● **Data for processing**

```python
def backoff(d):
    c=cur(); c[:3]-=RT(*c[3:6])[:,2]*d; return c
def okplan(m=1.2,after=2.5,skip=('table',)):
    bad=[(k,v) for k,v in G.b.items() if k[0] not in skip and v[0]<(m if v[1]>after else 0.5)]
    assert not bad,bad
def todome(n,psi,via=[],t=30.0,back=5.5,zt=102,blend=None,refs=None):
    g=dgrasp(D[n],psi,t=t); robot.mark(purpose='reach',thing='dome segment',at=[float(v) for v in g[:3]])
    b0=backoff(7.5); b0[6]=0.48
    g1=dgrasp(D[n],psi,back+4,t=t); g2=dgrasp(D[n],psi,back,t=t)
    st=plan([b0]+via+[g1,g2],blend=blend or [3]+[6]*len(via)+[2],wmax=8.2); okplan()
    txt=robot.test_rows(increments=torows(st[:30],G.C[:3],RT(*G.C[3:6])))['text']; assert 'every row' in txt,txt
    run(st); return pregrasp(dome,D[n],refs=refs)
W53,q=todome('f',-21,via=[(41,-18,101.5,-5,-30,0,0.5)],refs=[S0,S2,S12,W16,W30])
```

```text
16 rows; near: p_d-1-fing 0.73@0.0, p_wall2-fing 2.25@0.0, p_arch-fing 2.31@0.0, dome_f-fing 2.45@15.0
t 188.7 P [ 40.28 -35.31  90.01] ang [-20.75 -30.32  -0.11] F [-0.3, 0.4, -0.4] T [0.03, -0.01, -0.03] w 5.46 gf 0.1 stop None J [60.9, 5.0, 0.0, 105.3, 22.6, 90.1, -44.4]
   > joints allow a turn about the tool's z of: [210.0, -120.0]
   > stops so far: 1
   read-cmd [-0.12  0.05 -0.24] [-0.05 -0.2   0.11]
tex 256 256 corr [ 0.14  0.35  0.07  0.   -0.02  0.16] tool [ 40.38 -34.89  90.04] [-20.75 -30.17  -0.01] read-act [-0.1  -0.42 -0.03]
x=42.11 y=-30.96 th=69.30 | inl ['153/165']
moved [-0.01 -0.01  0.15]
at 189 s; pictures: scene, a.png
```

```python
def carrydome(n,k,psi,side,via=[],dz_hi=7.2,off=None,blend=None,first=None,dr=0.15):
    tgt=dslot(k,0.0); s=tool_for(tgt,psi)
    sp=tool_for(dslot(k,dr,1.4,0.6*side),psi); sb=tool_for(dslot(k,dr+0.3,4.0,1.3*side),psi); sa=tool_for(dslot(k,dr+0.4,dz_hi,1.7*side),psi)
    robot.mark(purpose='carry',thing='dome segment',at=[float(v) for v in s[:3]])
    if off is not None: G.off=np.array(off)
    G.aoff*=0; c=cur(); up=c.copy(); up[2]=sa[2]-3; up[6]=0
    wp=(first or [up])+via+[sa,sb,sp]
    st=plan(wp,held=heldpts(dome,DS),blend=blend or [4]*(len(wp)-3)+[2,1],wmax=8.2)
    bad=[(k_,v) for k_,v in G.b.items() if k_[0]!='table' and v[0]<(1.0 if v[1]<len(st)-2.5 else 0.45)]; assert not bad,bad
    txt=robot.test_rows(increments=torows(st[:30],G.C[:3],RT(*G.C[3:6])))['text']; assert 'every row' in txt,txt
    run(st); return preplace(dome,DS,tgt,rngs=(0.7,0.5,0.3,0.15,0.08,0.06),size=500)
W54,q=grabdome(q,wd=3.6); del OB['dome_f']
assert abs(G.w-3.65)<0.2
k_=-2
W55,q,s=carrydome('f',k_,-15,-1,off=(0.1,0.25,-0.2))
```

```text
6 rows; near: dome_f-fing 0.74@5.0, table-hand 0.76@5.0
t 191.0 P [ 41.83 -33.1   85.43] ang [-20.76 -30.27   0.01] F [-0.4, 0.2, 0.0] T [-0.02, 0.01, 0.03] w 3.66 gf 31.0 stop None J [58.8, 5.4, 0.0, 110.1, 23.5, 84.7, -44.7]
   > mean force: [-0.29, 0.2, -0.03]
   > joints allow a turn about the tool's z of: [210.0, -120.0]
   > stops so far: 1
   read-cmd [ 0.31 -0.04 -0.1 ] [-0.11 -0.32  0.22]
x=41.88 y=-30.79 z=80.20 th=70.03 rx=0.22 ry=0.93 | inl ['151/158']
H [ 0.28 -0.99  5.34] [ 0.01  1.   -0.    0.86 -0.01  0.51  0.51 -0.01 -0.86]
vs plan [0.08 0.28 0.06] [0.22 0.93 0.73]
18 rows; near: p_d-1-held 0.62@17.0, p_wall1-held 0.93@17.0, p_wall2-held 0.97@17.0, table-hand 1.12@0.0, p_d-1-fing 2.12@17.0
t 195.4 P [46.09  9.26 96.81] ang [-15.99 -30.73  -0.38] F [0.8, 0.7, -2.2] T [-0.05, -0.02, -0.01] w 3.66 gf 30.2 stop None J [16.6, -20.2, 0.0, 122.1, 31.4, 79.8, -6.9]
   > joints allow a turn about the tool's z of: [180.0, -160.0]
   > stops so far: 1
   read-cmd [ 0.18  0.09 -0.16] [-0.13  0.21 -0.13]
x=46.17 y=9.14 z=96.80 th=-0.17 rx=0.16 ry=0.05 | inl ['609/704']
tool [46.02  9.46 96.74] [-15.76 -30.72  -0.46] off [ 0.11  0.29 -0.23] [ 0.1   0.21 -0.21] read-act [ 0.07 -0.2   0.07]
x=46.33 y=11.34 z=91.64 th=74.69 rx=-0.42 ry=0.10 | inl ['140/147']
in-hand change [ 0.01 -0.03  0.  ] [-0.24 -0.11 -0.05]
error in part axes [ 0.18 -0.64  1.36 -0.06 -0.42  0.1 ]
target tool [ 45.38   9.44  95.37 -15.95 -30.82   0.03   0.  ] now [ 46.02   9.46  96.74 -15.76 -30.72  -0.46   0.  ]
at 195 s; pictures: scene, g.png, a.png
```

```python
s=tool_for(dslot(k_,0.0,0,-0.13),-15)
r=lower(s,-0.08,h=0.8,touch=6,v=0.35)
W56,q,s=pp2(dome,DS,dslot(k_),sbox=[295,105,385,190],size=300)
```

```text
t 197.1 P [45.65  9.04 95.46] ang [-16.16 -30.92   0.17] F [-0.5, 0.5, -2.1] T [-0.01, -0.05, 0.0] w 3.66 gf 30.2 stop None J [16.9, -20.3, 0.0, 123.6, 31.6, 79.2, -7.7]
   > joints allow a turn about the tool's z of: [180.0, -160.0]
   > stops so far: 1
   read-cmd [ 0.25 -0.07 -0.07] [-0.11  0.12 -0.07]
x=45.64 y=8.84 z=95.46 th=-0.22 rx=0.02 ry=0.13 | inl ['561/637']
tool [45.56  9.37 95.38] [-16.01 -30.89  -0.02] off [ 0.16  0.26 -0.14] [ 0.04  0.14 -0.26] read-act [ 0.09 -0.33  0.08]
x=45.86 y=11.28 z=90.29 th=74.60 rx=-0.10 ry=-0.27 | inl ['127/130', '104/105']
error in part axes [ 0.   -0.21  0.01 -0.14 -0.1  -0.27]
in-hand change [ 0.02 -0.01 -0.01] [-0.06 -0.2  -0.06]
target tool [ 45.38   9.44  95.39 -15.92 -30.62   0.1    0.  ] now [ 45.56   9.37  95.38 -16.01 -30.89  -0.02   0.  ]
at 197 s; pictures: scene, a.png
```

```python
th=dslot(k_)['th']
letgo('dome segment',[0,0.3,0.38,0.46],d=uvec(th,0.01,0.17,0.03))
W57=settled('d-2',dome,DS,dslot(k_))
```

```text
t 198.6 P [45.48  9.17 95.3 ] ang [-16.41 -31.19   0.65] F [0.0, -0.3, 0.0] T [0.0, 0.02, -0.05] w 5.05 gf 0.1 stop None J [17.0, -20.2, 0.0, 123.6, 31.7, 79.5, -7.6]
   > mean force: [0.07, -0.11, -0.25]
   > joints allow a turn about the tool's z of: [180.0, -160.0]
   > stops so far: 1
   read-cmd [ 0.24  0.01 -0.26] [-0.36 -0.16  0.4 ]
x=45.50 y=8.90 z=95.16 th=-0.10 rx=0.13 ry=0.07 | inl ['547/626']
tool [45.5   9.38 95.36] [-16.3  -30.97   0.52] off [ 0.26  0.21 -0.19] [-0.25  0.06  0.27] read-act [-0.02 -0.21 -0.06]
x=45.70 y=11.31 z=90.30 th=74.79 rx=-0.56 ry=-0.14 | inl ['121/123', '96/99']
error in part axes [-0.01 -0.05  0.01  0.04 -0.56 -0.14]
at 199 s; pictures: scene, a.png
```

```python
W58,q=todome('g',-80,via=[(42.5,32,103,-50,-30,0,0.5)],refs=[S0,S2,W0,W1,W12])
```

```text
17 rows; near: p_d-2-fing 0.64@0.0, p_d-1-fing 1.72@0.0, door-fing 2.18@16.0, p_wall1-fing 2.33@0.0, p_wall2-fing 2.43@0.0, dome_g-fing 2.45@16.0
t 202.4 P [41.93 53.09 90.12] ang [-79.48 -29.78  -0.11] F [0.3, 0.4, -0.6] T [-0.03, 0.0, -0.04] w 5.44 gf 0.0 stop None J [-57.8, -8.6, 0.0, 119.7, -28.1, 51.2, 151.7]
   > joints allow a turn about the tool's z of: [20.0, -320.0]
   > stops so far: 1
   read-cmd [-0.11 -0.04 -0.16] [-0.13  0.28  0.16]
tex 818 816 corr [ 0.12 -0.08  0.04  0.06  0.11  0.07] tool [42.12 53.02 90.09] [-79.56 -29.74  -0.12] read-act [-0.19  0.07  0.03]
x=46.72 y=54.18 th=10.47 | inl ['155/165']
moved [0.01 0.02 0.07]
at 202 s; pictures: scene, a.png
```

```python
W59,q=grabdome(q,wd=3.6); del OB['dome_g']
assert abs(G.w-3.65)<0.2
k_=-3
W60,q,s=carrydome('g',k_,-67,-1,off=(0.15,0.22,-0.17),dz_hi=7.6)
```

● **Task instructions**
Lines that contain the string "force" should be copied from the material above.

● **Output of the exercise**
   > mean force: [-0.29, 0.2, -0.03]
   > mean force: [0.07, -0.11, -0.25]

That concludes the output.